L’ensemble de ces frais étant justifiés, et imputables au dommage subi, il convient de faire droit à la demande à hauteur de 7 191,53 € s’agissant du préjudice matériel.
au titre du préjudice moral
Les consorts [P] sollicitent la somme de 1500 € au titre du préjudice moral résultant de l’agression violente de leurs animaux et des soins qui ont du leur être prodigués, et du décès de l’animal [K] malgré les soins vétérinaires.
En l’espèce, il convient de fixer ce préjudice à la somme de 1500 €.
1.500,00 € au titre du préjudice résultant des nombreuses démarches effectuées
En l’espèce, les consorts [P] sollicitent la somme de 1500 € en invoquant les démarches réalisées auprès de la commune de [Localité 12], de leur assureur, et des déplacements pour les soins vétérinaires.
Ils ne versent pas les justificatifs de déplacements.
Cette demande recouvre par ailleurs en réalité la même notion que celle du préjudice moral préalablement appréciée.
Elle sera donc rejetée.
Sur la déduction de la franchise sollicitée par la S.A. GMF ASSURANCES,
La S.A. GMF ASSURANCES sollicite à voir déduire du montant de l’indemnisation la franchise contractuelle.
Elle ne justifie néanmoins pas de cette franchise. La demande sera donc rejetée.
Sur les autres dispositions du jugement
Succombant à la procédure, Madame [V] et la S.A. GMF ASSURANCES seront condamnées in solidum aux dépens.
D’autre part, il serait inéquitable de laisser à la charge des époux [P] les frais non compris dans les dépens. Il convient en conséquence de condamner in solidum Madame [V] et la S.A. GMF ASSURANCES à une indemnité en leur faveur au titre de l’article 700 du code de procédure civile à hauteur de 1500 €.

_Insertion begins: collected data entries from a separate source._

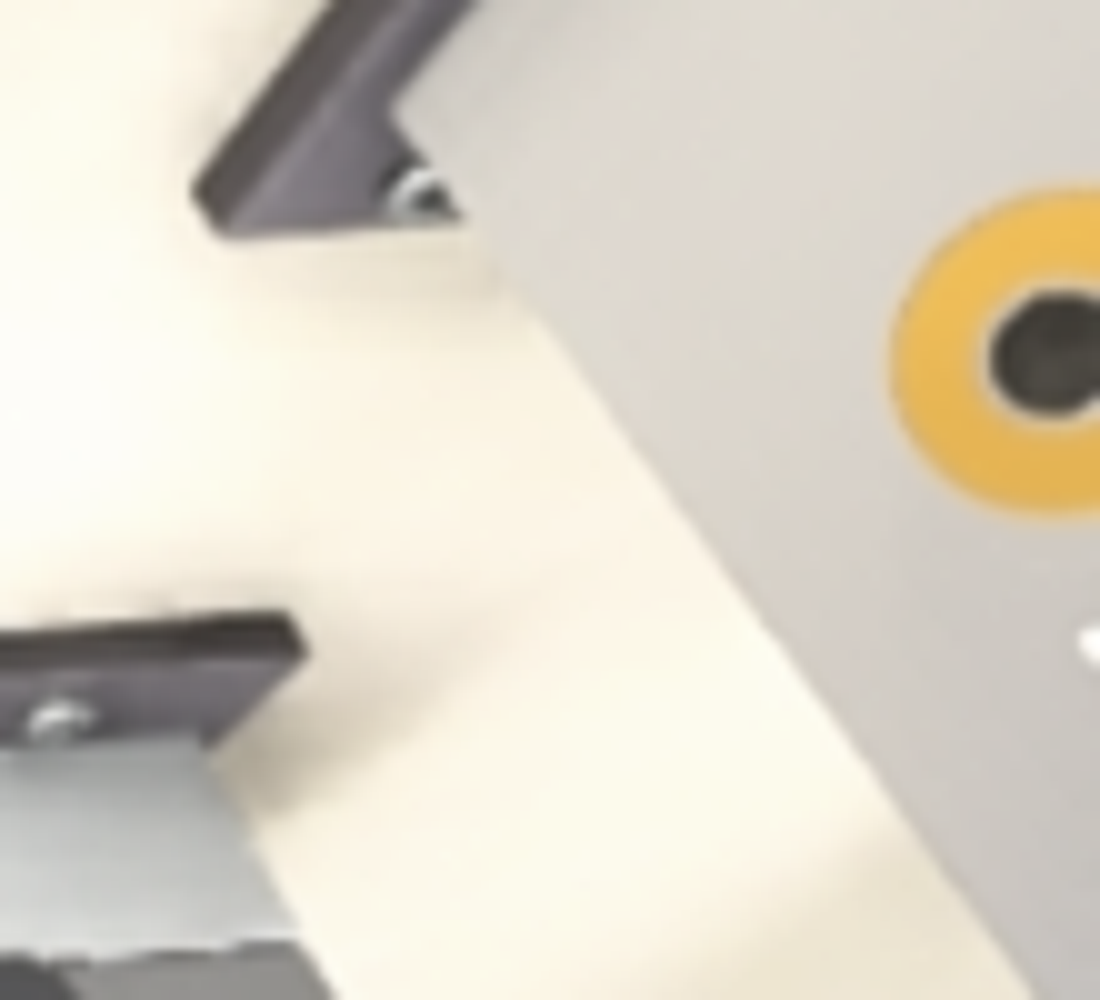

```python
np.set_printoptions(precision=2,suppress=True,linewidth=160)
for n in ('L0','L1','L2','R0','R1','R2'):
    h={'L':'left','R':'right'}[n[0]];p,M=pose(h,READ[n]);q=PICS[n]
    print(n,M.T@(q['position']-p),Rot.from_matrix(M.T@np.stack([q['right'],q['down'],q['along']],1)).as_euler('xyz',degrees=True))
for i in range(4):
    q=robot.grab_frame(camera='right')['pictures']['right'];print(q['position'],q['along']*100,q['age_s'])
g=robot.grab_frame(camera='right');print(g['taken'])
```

La demande formée par la S.A. GMF à ce titre sera rejetée.
PAR CES MOTIFS
Le Tribunal,
ORDONNE le rabat de l’ordonnance de cloture au jour de l’audience des plaidoiries ;
DECLARE Madame [V] responsable du préjudice subi par les époux [P], sous la garantie de son assureur responsabilité civile la S.A. GMF ASSURANCES ;
REJETTE la demande de la S.A. GMF ASSURANCES aux fins d’être mise hors de cause,
CONDAMNE in solidum Madame [V] et la S.A. GMF ASSURANCES à verser aux époux [P] les sommes suivantes :
— 7 191,53 € au titre du préjudice matériel,
— 1 500,00 € au titre du préjudice moral ;
CONDAMNE in solidum Madame [V] et la S.A. GMF ASSURANCES à payer la somme de
1 500 € aux époux [P], au titre de l’article 700 du code de procédure civile ;
CONDAMNE in solidum Madame [V] et la S.A. GMF ASSURANCES aux dépens ;
REJETTE les autres demandes des parties.
Le jugement a été signé par Fanny CALES, président et Elisabeth LAPORTE, greffier.